Dickinson wouldn’t have been asked to do so much heavy lifting offensively if Canada had put more pure talent on their roster. Canada left defencemen Zayne Parekh and Carter Yakemchuk sitting at home. Both had scored at a higher rate per game than all of Canada’s defence at the junior level aside from Dickinson and Matthew Schaefer, who broke his collarbone in the second game of the tournament. 

Meanwhile, high scoring forwards Beckett Sennecke and Michael Misa were also left off the team. Why? Canada inserted checkers in their lineup such as Tanner Howe, Mathieu Cataford, Ethan Gauthier, and Cole Beaudoin with the goal of being more defensively sound, but their opponents played Czechbook hockey to shut the team down (a joke for the sake of levity).

The Canadians couldn’t score, finishing with 11 goals in five games with the lowest shooting percentage in the tournament at 6.34 per cent.

Canada’s special teams also let them down. Canada finished in the bottom-half of the tournament, running a 74.1 per cent penalty kill and a 21.1 per cent power play, both ranked sixth in the tournament. 

The power play was more effective against Czechia. It got them back in the game when Porter Martone made a wonderful tip to cut the lead to 3-2. Then they played their best period of the tournament, outshooting Czechia 14 to six. Bradly Nadeau scored by finishing off a rebound to tie the game 3-3, seemingly sending the game to overtime. However, they were unable to capitalize off many more of their chances.

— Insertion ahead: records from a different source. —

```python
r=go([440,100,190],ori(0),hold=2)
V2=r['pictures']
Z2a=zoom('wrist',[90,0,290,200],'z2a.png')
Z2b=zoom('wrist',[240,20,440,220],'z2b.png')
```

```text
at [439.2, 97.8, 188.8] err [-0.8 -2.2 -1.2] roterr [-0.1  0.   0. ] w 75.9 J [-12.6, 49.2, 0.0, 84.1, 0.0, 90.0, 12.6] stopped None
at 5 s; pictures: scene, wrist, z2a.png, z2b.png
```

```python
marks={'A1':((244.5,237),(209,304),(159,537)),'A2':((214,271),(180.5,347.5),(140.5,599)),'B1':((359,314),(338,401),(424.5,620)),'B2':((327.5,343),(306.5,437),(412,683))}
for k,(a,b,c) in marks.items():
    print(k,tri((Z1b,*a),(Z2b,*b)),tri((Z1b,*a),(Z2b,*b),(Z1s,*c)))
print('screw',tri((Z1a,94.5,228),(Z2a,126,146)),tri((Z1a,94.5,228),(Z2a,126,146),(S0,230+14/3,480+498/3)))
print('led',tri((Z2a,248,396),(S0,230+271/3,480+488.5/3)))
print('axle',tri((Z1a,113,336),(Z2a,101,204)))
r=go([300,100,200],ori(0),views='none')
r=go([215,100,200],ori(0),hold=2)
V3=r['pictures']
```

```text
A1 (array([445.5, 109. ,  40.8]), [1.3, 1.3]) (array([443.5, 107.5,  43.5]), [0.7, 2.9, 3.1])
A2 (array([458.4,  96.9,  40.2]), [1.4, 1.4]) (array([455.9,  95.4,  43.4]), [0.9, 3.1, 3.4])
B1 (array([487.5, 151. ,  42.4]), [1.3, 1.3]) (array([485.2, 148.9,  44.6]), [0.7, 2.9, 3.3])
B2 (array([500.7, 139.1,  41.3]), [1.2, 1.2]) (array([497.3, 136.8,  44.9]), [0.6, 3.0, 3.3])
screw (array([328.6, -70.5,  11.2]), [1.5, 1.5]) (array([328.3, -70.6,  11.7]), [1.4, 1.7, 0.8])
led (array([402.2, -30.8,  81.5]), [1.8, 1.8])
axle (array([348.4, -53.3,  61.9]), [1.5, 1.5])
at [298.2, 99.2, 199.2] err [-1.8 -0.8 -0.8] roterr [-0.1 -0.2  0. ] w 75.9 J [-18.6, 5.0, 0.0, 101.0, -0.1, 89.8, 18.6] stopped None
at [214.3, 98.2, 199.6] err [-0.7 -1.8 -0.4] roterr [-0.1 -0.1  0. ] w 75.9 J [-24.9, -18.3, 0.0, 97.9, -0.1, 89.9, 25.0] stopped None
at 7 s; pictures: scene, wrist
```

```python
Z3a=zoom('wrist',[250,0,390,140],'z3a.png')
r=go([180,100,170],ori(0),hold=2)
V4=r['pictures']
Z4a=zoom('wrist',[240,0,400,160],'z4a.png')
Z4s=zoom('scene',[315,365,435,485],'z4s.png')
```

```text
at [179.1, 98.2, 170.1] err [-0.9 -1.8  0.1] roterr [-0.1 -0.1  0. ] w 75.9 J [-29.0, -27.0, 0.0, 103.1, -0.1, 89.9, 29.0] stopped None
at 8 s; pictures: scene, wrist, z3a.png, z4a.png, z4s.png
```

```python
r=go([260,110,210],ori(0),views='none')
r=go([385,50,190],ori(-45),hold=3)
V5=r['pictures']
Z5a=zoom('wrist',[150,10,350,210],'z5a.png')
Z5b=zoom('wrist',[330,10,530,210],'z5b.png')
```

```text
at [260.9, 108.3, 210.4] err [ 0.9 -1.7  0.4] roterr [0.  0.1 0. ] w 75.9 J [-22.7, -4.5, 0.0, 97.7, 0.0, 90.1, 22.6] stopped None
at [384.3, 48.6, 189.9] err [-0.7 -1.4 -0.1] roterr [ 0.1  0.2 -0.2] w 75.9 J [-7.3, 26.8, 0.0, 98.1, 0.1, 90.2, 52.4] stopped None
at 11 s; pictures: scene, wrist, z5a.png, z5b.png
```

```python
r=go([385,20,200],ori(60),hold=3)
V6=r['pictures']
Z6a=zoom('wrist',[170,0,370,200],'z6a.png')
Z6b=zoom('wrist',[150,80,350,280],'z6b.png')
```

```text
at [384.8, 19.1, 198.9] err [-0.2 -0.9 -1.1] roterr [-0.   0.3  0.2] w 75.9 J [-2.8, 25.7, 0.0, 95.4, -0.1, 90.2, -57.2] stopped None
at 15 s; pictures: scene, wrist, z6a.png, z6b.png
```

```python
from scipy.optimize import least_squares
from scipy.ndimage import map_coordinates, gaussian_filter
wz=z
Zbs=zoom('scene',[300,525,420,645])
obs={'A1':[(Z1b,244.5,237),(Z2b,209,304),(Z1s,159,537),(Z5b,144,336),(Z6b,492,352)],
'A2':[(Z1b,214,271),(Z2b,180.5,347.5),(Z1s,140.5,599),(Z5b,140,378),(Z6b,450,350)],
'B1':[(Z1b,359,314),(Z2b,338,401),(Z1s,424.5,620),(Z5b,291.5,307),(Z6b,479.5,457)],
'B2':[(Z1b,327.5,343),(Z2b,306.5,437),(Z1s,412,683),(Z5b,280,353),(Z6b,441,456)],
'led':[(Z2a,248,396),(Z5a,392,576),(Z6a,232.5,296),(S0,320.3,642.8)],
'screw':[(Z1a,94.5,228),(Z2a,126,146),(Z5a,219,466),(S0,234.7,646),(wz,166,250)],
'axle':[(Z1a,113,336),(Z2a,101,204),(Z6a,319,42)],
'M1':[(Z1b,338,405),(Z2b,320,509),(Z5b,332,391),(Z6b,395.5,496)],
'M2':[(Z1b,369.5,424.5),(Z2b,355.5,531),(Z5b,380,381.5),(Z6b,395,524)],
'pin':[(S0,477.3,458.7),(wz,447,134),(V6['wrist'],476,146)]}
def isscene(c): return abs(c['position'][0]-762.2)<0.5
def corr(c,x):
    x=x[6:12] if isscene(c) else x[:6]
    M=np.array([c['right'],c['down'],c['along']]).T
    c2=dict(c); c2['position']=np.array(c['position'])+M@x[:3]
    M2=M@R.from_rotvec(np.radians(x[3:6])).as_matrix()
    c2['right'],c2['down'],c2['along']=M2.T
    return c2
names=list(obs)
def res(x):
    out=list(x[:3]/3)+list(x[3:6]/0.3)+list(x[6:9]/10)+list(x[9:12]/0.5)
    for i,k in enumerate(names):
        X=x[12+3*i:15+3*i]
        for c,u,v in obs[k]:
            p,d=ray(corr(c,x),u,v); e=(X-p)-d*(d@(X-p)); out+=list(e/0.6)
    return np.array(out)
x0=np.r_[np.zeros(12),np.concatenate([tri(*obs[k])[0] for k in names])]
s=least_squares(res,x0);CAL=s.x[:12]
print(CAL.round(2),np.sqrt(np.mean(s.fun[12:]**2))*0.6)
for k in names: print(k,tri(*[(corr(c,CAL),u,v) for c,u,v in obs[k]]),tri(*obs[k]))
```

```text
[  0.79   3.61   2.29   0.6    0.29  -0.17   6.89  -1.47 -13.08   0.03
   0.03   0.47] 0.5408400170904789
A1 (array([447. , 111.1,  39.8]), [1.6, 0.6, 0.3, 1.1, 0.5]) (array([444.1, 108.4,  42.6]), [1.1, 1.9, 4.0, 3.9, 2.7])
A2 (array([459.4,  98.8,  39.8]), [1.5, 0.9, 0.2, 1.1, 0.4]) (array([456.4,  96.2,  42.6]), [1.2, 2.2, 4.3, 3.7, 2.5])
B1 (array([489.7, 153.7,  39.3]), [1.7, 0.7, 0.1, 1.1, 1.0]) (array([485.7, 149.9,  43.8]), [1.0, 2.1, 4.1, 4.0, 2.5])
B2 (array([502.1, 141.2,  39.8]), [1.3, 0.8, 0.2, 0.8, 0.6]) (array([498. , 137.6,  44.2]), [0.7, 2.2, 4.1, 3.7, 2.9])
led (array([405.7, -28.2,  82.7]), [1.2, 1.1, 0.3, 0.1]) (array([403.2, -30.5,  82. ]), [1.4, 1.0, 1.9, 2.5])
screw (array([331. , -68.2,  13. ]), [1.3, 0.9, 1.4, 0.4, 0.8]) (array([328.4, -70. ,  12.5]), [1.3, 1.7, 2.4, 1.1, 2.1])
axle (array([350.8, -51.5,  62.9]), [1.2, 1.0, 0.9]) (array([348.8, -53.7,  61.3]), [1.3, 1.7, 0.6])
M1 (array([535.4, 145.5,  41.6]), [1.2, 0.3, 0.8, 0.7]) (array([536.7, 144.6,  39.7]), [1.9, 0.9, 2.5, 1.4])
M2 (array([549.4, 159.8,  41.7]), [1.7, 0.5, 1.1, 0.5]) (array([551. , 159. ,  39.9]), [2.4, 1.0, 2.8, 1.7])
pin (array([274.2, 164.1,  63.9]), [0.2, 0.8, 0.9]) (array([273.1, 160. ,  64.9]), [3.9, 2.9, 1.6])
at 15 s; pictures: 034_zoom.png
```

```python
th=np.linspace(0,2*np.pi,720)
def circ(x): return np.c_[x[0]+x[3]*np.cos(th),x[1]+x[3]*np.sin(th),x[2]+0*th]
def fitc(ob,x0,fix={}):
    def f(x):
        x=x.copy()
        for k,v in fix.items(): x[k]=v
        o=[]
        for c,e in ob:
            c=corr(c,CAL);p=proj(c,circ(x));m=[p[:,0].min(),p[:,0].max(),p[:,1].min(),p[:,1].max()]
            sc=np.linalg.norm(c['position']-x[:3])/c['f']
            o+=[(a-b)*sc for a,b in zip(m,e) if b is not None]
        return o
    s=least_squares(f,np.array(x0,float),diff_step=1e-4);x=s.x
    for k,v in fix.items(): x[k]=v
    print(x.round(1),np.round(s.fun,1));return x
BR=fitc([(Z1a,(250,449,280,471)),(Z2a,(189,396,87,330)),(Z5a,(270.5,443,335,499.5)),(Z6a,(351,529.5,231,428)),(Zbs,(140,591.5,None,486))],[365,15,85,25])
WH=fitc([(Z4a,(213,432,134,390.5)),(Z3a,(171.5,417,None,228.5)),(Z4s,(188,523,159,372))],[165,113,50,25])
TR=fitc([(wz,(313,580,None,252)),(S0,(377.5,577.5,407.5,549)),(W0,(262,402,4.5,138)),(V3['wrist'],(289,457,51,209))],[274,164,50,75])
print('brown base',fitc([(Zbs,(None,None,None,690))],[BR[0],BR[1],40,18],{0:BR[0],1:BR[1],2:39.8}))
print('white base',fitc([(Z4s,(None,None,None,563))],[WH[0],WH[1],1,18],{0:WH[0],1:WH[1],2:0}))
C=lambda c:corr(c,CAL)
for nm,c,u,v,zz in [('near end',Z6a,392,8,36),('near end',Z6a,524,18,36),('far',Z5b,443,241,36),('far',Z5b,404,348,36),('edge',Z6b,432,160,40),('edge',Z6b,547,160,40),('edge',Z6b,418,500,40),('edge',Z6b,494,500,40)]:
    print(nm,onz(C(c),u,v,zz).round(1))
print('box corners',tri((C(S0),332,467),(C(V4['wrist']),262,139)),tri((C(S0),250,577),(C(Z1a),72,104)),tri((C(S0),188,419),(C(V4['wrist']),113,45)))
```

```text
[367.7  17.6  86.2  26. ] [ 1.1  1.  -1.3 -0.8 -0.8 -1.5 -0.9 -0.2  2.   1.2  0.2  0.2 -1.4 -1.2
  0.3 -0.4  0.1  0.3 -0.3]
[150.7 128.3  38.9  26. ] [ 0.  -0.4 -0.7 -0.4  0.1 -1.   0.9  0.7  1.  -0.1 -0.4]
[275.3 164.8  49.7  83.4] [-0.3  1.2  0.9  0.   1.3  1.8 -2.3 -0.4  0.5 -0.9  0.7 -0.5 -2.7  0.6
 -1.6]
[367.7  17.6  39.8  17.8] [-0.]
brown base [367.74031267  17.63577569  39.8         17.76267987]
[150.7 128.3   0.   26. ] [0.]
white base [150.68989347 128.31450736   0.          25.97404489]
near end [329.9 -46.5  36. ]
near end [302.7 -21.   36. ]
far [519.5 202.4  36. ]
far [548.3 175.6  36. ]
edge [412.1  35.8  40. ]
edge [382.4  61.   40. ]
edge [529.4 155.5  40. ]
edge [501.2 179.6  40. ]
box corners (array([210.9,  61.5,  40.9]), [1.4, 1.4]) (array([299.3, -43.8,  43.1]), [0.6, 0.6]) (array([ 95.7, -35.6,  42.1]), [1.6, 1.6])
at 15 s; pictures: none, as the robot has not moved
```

In the end, ill-timed penalties bit them in the you-know-what when Andrew Gibson took a kneeing penalty with less than three minutes left in the game. With 39.4 seconds left, Jecho sniped a shot past Carter George which the goaltender will be thinking about for a long, long time. 

It ended for Canada the way it was bound to — allowing a goal on the kill after an untimely penalty.

McKenna, likely the face of Canada’s team next year, was not too pleased with the officiating.

“Speaks for itself, it was terrible,” said McKenna.

If you want to go glass half full, he is the future of Canadian hockey. A lot needs to change for McKenna and Canadian fans to replace tears of sadness with ones of joy.

The 2025 world juniors in Ottawa were supposed to bring a flurry of memorable moments in Canadian hockey history, such as the Summit Series in 1972. Now, it’s time for a different form of a summit. This one will be needed within the organization of Hockey Canada.

What’s clear is Hockey Canada needs a new approach to this tournament so that their failure to make the medal round is a blip and not a trend.